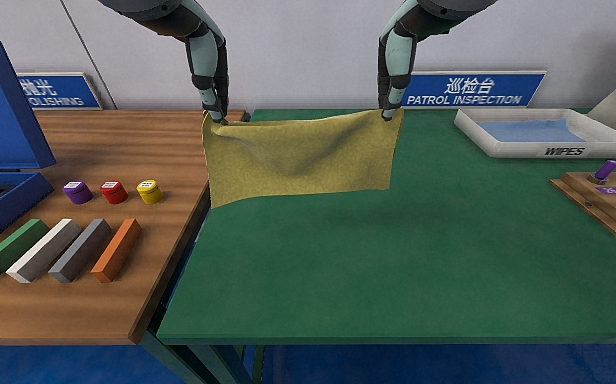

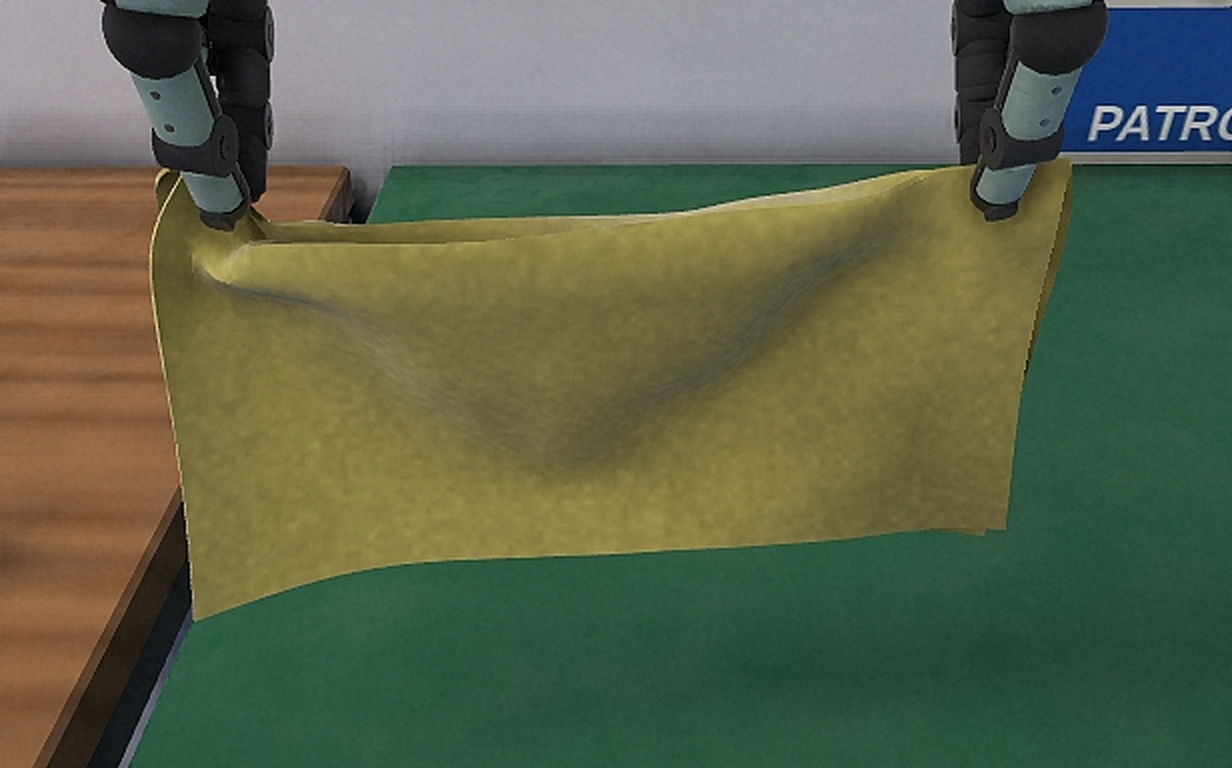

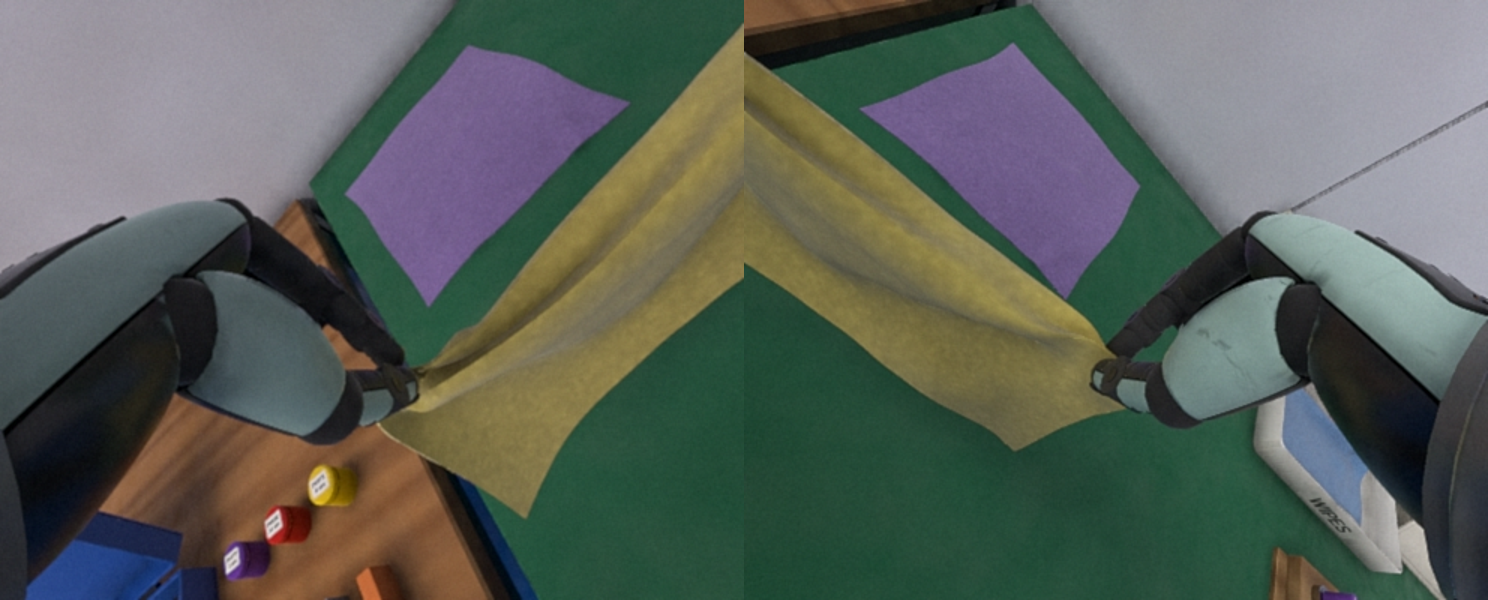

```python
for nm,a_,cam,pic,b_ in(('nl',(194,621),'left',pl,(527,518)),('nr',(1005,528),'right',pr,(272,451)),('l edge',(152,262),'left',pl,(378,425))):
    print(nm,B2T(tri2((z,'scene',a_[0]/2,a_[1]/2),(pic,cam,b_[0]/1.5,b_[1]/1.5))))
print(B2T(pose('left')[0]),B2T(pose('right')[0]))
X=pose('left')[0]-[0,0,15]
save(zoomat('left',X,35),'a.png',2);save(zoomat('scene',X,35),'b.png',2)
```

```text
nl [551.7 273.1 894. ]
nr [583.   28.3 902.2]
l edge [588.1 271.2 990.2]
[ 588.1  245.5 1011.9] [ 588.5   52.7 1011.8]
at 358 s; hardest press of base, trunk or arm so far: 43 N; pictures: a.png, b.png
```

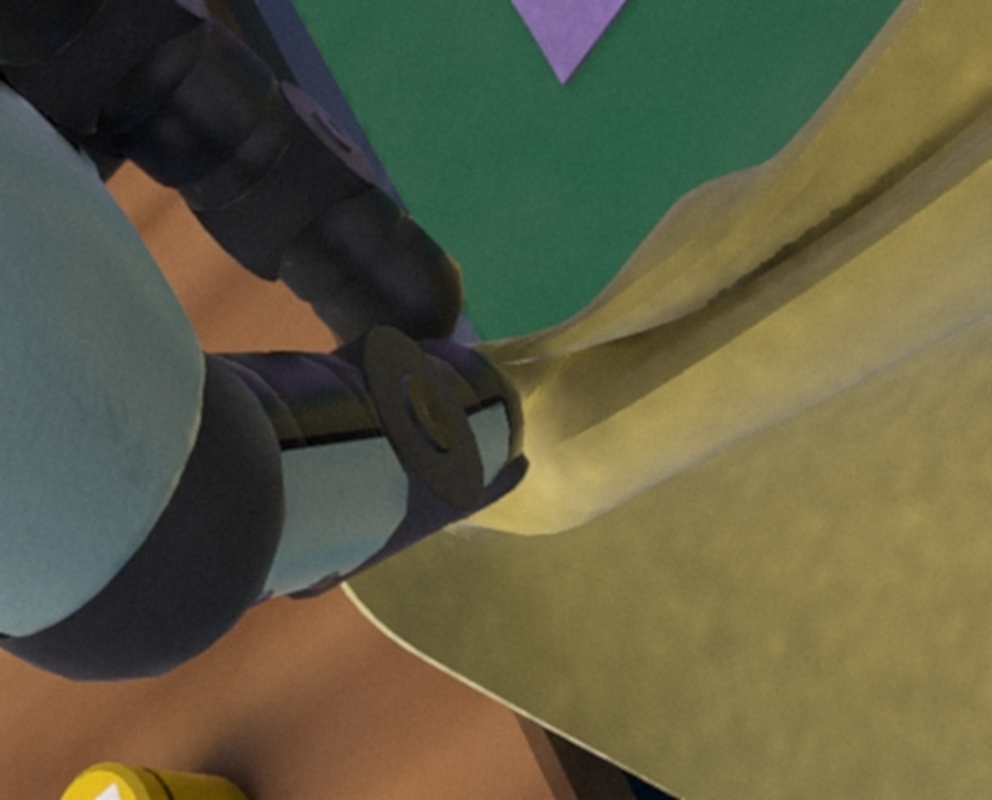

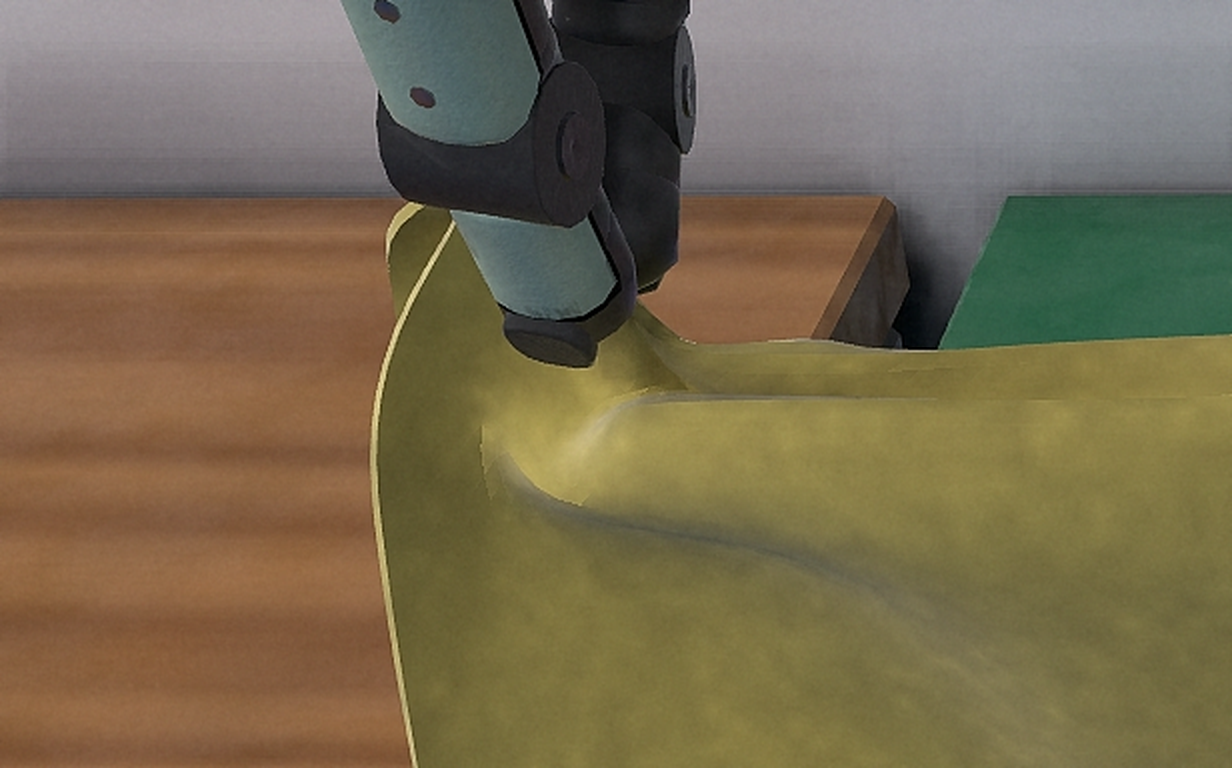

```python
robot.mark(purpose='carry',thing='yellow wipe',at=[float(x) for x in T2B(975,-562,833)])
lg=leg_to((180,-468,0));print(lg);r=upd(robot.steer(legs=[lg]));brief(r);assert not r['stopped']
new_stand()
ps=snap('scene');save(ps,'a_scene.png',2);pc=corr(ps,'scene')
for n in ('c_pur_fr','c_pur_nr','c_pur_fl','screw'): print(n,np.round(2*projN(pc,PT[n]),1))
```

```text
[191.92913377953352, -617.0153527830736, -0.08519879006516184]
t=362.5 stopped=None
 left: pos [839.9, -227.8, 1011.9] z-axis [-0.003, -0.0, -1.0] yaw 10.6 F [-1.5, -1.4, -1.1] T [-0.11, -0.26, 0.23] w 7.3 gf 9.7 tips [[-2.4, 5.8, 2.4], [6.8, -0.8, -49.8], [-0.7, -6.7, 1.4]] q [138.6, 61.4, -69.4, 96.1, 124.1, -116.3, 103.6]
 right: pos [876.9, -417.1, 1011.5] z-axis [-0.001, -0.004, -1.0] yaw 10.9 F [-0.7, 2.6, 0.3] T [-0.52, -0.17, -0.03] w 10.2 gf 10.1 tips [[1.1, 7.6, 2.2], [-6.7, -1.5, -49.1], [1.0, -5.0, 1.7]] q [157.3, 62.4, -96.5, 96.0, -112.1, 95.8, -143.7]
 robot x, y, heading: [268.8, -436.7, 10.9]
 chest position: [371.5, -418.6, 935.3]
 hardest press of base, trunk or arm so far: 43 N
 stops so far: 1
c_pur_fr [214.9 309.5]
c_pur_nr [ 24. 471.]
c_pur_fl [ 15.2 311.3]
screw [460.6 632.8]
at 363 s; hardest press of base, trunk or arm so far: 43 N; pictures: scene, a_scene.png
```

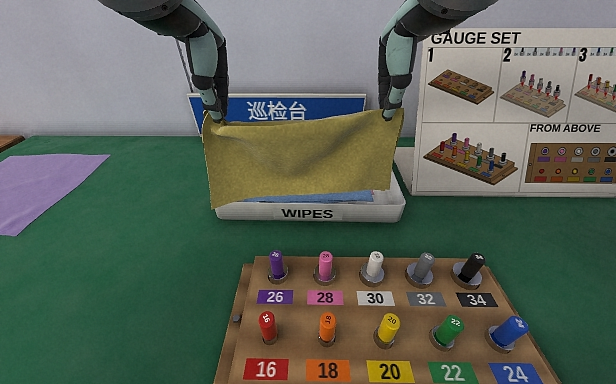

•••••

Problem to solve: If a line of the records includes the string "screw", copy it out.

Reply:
for n in ('c_pur_fr','c_pur_nr','c_pur_fl','screw'): print(n,np.round(2*projN(pc,PT[n]),1))
screw [460.6 632.8]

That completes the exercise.